Мне кажется — с моего уха вот-вот закапает. Воск.
Интересно, как он это делает?
Для этого вечера… Любой другой мужчина даже случайно проговорив для меня что-то такое, улетел бы в пожизненный игнор, с обязательным мысленным сглазом при каждой встрече.
Только один намек, что я — на время, ничего серьезного, и я посылаю лесом. Даже при том, что даром мне не нужны те серьезные отношения, но “свободный перепих” — тоже не ко мне.
И только Александр Козырь умудрился произнести эти слова так, что я, к своему собственному возмущению, даже польщенно опустила глазки.
— Жалкое зрелище.
Грубый, неприятный, ненавистный голос вклинивается между мной и Алексом, и портит момент.
Шубин, багровый от ярости и ощущений, дергается вперед и скалится как дикий зверь.
— Надо же, как тебя разнежила столица, Светик, — выплевывает он, — краснеешь, как девственница. А сколько было гонору, я больше никому не дамся, никому не подчинюсь.
Я заставляю себя не слушать. Чуть поворачиваю голову, чтобы нашарить взглядом темные глаза Алекса. Он мне поинтереснее Шубина будет. Сжимаю пальцы на нежном черном шелке.
Ну-с, посмотрим!
Почем сегодня отдам я душу?
Конечно, я и не ожидала, что под тканью скрывается целый пыточный арсенал. Увы, но он бы туда просто не поместился.
С другой стороны… Мне ведь обещано, что я получу что хочу. И то, что здесь, под тканью — Алекс предлагает мне с этого начать. С этого сладкого аперитива.

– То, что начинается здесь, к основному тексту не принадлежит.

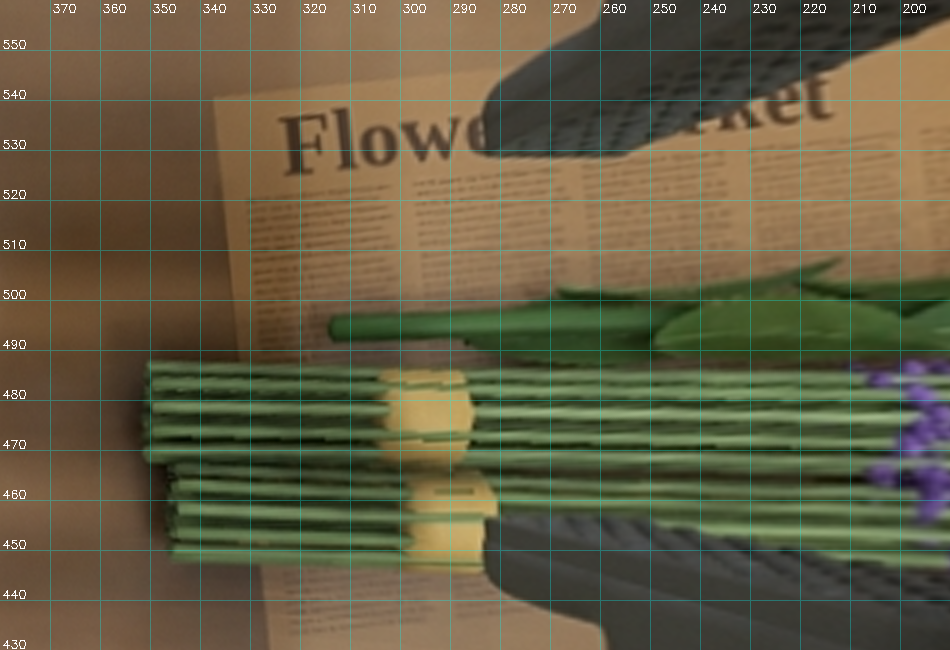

Нож — широкий, злой, охотничий и ужасно острый, это видно по особому рассеиванию света у лезвия.
Кастет — грубый, лишенный девичьей эстетики и милоты, без тошнотворных кошачьих ушек и позолоты, стальной, прекрасный в каждой своей агрессивной грани.

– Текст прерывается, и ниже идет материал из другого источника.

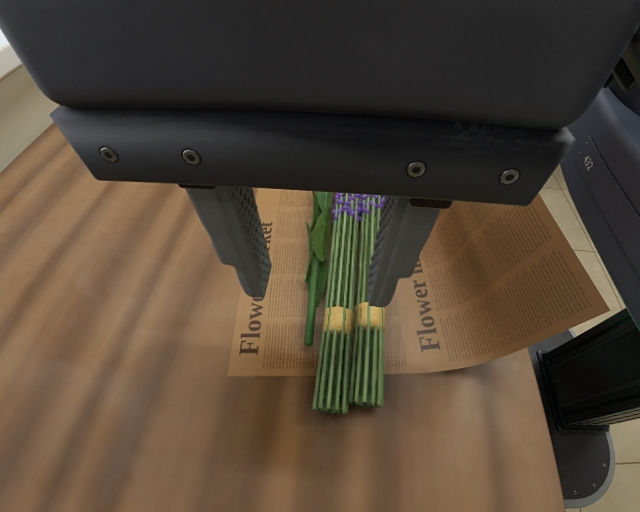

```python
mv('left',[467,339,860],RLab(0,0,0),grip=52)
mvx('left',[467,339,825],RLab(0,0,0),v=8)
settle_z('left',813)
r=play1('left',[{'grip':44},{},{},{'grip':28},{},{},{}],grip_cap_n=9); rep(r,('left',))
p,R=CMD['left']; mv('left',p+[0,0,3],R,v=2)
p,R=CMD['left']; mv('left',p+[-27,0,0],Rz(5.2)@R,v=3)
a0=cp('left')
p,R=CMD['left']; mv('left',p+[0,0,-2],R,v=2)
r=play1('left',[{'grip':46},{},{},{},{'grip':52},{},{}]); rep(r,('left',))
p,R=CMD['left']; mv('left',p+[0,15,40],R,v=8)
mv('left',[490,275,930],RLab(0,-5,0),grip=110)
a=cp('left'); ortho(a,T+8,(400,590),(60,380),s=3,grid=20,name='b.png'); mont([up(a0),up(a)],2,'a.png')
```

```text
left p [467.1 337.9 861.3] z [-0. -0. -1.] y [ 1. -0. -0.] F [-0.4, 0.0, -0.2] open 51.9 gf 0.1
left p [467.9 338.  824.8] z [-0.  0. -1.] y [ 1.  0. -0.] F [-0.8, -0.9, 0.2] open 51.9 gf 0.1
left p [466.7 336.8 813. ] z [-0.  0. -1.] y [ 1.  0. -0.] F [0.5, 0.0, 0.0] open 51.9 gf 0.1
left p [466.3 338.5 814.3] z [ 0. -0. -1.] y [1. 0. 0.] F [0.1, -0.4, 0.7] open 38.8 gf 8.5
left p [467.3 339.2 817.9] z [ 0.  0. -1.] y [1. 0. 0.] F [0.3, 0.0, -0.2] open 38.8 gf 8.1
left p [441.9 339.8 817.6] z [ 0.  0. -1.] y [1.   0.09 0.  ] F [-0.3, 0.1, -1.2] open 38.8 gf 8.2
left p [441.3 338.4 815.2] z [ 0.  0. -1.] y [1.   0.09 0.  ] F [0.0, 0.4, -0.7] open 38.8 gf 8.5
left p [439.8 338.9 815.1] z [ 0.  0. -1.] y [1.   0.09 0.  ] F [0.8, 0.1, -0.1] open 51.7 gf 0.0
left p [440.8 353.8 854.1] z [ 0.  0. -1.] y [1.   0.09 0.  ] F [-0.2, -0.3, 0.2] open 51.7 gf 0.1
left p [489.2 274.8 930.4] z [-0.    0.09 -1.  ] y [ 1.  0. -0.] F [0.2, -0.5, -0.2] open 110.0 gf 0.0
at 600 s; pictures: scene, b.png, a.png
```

Шокер — милая такая, черненькая штучка, скромно притулившаяся с краю.
— Что, и даже плетки не положил? — сверкаю Козырю в глаза улыбкой. — Какой же ты садист после этого?

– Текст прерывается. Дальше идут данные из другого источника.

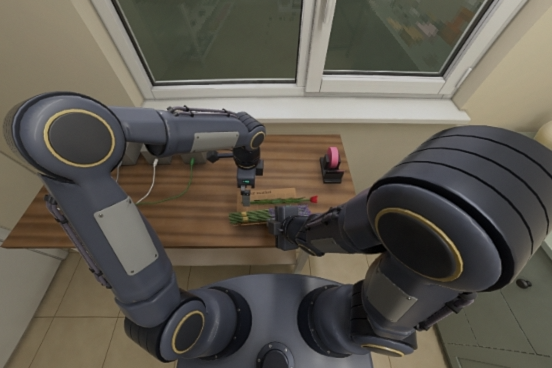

— Ты не возьмешься за плеть ради него, — Козырь произносит это слегка снисходительно. Это не похоже на приказ. Только на незыблемую уверенность.
И правда. Плеть — это не для ублюдков. Плеть — для тех, кто представляет значение. Кто готов кормить мою злую гадину. Использовать плеть Госпожи в качестве орудия мести — осквернить её, осквернить саму идею всего нашего местечкового клуба извращенцев.
Мы возводим в культ насилие, делаем боль эстетичным и изощренным видом искусства, проповедуем правило, что любое твое желание может быть исполнено тем, кто готов его исполнять.
Истинный смысл Темы в этом. И привносить сюда её нотки — нельзя. Я понимаю. И Козырь понимает.
И это ужасно. Потому что от таких вот осознаний у меня уже не одна внутренняя шкура расползается по швам. А добрый десяток.
Как отыгрывать этот ущерб — я просто не знаю.
— Я тебя почти ненавижу, знаешь? — шепчу ему в губы, будто это откровение нужно передавать напрямую.
— Это хорошо. Значит, еще чуть-чуть, и мы перейдем на новый уровень, Летучая.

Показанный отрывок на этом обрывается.